Upaya tersebut dapat dilakukan secara individu maupun masal. Dan upaya tersebut juga dapat berwujud secara kuantitas (secara jumlah orang yang masuk Islam) maupun secara kualitas (berupa tingkat keIslaman seorang muslim, baik tingkat keimanannya, tingkat penguasaan ilmu agamanya, maupun tingkat pengamalannya). Jika menyangkut soal kuantitas, maka sasaran utamanya ialah orang yang non-muslim. Sedangkan jika berbicara mengenai kualitas, maka sasaran utamanya ialah seorang muslim.
.
Maka dari itu Islamisasi bukanlah suatu rangkaian peristiwa, melainkan ia adalah proses. Dan dengan demikian Islamisasi bukan berarti upaya agar seseorang (non-muslim) menganut agama Islam saja, tetapi juga berlaku untuk meningkatkan takwa kepada sesama muslim lainnya. Itulah yang dimaksud Islamisasi dalam buku 'Sejarah Islam di Asia & Eropa' karya dari Dr. H. Sulasman dan Suparman.
.
Berdasarkan sejarah, untuk siapa yang menjadi orang pertama yang beragama Islam dan menyebarkannya di Tatar Pasundan berbeda-beda. Jika berdasarkan dari sumber tradisi lokal yang ditulis oleh J. Hageman, orang yang pertama kali beragama Islam ialah Haji Purwa (Bratalegawa). Ia datang ke Jawa Barat pada tahun 1250 (tahun jawa) atau pada tahun 1337 Masehi. Ia adalah putra Prabu Kuda Lelean dari Galuh yang masuk Islam ketika berjualan ke India. Ia diislamkan oleh saudagar Arab.
.
Sedangkan menurut Pangeran Arya Cirebon dalam tulisannya Carita Purwaka Caruban Nagari (1720), orang pertama kali yang beragama Islam ialah Syeikh Qura atau Syeikh Hasanuddin.
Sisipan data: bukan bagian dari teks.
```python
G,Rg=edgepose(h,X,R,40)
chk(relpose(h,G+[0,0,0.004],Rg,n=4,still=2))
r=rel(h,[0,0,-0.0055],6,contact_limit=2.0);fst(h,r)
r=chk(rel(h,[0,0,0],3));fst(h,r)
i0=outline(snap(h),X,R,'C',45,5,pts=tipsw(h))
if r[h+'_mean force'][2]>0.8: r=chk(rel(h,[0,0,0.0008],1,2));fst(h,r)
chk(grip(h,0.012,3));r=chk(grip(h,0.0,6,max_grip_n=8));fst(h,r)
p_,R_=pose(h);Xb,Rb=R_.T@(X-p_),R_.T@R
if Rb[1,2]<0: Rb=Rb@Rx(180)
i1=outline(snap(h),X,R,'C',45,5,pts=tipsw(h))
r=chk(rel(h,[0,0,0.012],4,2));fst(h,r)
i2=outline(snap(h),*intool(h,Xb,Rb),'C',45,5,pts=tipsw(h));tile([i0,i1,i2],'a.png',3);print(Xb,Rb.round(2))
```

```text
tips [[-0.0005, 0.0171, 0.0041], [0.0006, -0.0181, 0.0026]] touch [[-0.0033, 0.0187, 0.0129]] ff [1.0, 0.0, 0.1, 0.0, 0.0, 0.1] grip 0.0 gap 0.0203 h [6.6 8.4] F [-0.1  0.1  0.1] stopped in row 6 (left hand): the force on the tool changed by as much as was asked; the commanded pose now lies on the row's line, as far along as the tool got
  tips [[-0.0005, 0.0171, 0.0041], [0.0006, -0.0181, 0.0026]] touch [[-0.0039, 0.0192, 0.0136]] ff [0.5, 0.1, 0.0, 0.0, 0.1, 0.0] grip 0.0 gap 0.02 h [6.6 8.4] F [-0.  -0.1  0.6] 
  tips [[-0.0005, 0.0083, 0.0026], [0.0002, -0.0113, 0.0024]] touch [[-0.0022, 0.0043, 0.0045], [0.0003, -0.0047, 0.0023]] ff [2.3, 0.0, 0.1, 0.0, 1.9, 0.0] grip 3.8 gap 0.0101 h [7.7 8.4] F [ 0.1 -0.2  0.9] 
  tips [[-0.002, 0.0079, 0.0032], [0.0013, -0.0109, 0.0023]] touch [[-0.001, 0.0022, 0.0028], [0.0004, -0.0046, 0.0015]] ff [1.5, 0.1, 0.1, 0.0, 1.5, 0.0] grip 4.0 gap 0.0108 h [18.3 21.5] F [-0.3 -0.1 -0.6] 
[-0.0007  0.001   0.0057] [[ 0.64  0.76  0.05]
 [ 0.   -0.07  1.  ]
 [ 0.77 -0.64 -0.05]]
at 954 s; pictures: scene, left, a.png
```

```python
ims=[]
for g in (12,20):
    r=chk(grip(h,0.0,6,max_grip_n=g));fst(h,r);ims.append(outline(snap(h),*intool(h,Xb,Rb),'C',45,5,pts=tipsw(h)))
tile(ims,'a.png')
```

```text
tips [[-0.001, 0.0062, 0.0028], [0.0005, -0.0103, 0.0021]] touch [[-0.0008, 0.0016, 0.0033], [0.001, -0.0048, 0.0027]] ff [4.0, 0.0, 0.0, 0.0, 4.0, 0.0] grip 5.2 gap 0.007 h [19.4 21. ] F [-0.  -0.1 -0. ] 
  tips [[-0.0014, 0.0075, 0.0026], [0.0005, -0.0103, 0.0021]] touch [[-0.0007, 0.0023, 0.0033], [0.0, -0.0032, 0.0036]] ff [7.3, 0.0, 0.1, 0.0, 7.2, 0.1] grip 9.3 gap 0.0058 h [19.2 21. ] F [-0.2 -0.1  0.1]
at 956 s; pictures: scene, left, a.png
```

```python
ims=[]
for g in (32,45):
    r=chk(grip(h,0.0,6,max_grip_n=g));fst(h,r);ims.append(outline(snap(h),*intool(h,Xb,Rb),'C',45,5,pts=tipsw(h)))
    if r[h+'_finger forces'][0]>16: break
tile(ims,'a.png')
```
Syeikh Qura dapat tinggal di Karawang dan menjadi guru Islam berkat bantuan dari Ki Jumajanjati, seorang penguasa pelabuhan Muhara Djati. Ki Jumajanjati merupakan orang yang sangat tertarik dengan Islam. Ia menitipkan anaknya, Nyi Subang Larang, kepada Syeikh Qura untuk diajarkan agama Islam. Nyi Subang Larang sendiri kelak menjadi permaisuri Prabu Siliwangi, Raja Pajajaran. Nyi Subang Larang juga merupakan ibu dari Walungsungsang, salah satu penyebar Islam yang terkenal.
.
Setelah Syeikh Qura, munculah beberapa nama guru lainnya seperti: Syekh Nuruljati, Syeikh Datuk Kahfi, atau Syekh Idhopi. Mereka semua datang dari Arab. Sedangkan orang pertama yang mengislamkan penduduk kota pelabuhan Banten ialah Syekh Rakhmat atau Sunan Ngampel (masih menurut Pangeran Arya Cirebon).
.
Pangeran Arya Cirebon juga berpendapat bahwa sebelum Syeikh Qura datang di pelabuhan Jumajanjati (sekitar Gunung Djati sekarang), ada saudagar-saudagar muslim yang berasal dari Arab, India, Pasai, Malaka, dan Palembang datang ke Jawa Barat. Jika ini benar, maka orang yang beragama Islam yang pertama kali di Jawa Barat bukanlah Syeikh Qura. Sumber yang menyangkut hal ini adalah sebagaimana adanya berita Cina bahwa ada orang Tache (sebutan untuk orang Arab) yang datang ke Kerajaan Holing atas perintah dari Ratu Si-Mo pada abad ke-7 Masehi. Orang Arab itu diidentikan beragama Islam. Berdasarkan rute perjalanannya, ada kemungkinan orang Arab tersebut singgah di Jawa, termasuk Jawa Barat. Bukti lainnya ialah dengan ditemukannya kuburan seseorang yang beragama Islam yang bernama Fatimah binti Maimun di Gresik, Jawa Timur. Fatimah meninggal pada abad ke-11. Artinya pada tahun 1000-an ada seorang muslim atau keluarga muslim yang tinggal di Jawa. Empat ratus tahun lebih awal dari kedatangan Syeikh Qura. Dan juga ditemukan sejumlah kuburan Islam lainnya di Jawa Timur. Rata-rata kematian mereka adalah pada abad ke-14.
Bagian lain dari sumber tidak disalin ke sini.